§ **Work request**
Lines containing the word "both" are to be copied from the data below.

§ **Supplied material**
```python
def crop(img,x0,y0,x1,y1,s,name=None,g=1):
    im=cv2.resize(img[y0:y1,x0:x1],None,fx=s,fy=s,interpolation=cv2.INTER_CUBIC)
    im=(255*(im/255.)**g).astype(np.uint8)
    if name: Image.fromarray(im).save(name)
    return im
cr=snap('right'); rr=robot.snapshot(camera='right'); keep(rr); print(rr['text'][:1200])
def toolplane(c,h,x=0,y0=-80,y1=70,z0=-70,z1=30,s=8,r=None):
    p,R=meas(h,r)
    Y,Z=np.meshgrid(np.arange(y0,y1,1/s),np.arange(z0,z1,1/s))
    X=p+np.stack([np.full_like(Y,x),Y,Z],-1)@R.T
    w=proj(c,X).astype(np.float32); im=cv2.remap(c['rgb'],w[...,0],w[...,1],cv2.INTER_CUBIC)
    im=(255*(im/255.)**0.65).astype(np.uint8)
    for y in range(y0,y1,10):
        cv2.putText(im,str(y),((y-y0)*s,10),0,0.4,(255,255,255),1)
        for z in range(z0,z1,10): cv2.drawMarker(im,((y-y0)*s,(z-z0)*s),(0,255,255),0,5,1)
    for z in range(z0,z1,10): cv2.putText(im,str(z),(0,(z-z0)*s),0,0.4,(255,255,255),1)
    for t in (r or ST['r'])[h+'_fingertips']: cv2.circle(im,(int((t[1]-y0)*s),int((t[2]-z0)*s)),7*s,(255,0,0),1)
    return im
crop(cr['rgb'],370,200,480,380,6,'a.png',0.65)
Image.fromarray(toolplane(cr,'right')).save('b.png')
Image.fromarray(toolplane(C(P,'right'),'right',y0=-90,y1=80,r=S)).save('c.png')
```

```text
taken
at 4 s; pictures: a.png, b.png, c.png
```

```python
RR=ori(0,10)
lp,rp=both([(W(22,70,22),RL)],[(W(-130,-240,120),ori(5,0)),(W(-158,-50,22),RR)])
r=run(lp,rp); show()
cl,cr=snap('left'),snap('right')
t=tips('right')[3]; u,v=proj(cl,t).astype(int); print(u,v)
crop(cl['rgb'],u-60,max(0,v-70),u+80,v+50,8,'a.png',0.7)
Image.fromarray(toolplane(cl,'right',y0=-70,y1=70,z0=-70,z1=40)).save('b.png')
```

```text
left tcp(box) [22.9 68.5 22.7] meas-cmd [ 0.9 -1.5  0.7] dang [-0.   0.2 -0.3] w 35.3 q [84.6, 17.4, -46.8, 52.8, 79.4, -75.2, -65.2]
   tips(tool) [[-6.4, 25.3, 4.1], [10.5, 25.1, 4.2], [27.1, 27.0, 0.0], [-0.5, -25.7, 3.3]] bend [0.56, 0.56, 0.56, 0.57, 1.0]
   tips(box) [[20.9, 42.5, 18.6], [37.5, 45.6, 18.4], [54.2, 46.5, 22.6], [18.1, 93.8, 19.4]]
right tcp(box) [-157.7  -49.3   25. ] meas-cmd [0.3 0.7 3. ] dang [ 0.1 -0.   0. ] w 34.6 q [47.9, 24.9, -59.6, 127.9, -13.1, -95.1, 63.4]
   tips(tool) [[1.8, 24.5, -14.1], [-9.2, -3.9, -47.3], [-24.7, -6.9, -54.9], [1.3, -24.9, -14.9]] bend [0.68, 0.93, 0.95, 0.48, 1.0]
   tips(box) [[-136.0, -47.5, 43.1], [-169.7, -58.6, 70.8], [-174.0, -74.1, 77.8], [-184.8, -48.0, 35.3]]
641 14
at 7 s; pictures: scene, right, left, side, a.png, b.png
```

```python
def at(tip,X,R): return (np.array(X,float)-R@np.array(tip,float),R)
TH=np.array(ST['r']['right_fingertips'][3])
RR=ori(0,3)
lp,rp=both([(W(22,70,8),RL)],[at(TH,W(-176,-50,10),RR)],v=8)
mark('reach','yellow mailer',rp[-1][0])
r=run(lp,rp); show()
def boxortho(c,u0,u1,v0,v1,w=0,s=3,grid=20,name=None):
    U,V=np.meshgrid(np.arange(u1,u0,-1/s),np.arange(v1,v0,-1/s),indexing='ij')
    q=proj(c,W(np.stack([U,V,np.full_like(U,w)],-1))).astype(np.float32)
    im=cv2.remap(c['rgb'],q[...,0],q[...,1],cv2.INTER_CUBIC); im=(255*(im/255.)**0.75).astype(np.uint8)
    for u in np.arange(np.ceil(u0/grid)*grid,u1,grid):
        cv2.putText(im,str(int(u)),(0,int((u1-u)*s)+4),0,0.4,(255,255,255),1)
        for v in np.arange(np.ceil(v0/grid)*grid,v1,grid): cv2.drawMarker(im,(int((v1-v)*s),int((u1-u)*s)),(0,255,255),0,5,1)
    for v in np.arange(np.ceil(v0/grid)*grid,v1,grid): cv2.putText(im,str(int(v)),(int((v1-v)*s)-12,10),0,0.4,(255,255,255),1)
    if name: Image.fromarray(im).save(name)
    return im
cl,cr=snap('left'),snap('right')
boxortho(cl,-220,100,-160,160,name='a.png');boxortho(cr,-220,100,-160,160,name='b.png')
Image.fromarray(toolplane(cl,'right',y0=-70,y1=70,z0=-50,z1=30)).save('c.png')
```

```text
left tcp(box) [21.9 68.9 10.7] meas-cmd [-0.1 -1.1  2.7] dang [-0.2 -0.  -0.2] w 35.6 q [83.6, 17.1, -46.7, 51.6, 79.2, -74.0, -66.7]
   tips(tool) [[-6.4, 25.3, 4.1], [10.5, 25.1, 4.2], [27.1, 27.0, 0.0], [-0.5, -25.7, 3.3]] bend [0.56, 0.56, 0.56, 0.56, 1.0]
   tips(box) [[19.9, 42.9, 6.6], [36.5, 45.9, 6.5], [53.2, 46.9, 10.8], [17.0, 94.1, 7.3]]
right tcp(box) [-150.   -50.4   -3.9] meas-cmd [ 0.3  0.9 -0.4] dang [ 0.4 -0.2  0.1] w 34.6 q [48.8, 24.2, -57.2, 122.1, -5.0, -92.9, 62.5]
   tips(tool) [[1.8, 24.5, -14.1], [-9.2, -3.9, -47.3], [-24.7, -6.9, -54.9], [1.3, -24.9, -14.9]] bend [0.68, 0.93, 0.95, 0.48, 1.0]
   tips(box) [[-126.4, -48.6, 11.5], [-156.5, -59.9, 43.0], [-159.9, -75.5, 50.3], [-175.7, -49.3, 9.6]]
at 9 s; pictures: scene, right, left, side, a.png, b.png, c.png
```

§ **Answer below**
lp,rp=both([(W(22,70,22),RL)],[(W(-130,-240,120),ori(5,0)),(W(-158,-50,22),RR)])
lp,rp=both([(W(22,70,8),RL)],[at(TH,W(-176,-50,10),RR)],v=8)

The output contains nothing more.